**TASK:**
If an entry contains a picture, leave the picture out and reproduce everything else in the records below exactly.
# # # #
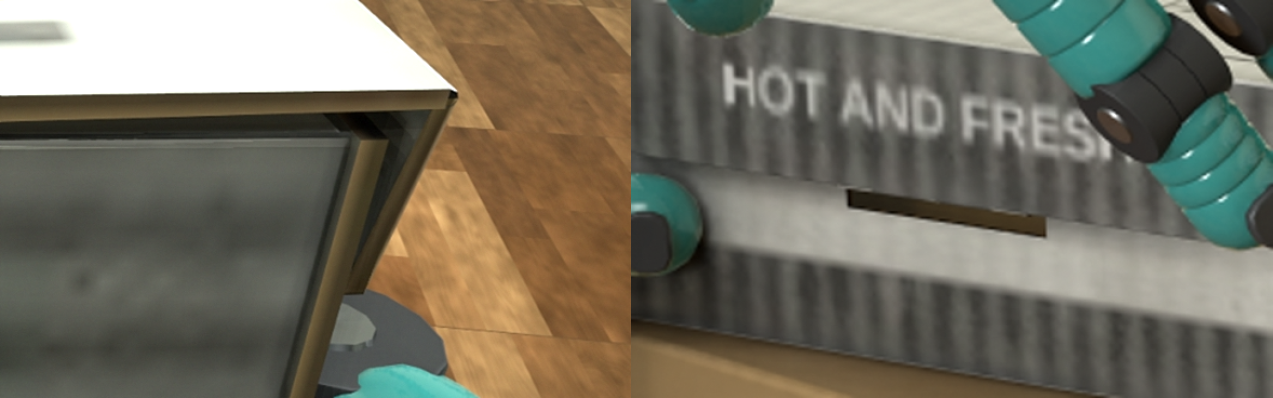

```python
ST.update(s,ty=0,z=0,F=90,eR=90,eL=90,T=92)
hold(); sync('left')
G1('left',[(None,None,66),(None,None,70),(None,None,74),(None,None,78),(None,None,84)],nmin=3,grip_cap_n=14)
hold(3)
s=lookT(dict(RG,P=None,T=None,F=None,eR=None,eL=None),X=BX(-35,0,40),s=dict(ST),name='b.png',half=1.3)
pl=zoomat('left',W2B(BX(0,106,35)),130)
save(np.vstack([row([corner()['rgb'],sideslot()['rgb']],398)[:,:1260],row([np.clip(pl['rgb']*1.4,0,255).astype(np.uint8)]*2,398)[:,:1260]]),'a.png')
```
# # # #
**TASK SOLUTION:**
```python
ST.update(s,ty=0,z=0,F=90,eR=90,eL=90,T=92)
hold(); sync('left')
G1('left',[(None,None,66),(None,None,70),(None,None,74),(None,None,78),(None,None,84)],nmin=3,grip_cap_n=14)
hold(3)
s=lookT(dict(RG,P=None,T=None,F=None,eR=None,eL=None),X=BX(-35,0,40),s=dict(ST),name='b.png',half=1.3)
pl=zoomat('left',W2B(BX(0,106,35)),130)
save(np.vstack([row([corner()['rgb'],sideslot()['rgb']],398)[:,:1260],row([np.clip(pl['rgb']*1.4,0,255).astype(np.uint8)]*2,398)[:,:1260]]),'a.png')
```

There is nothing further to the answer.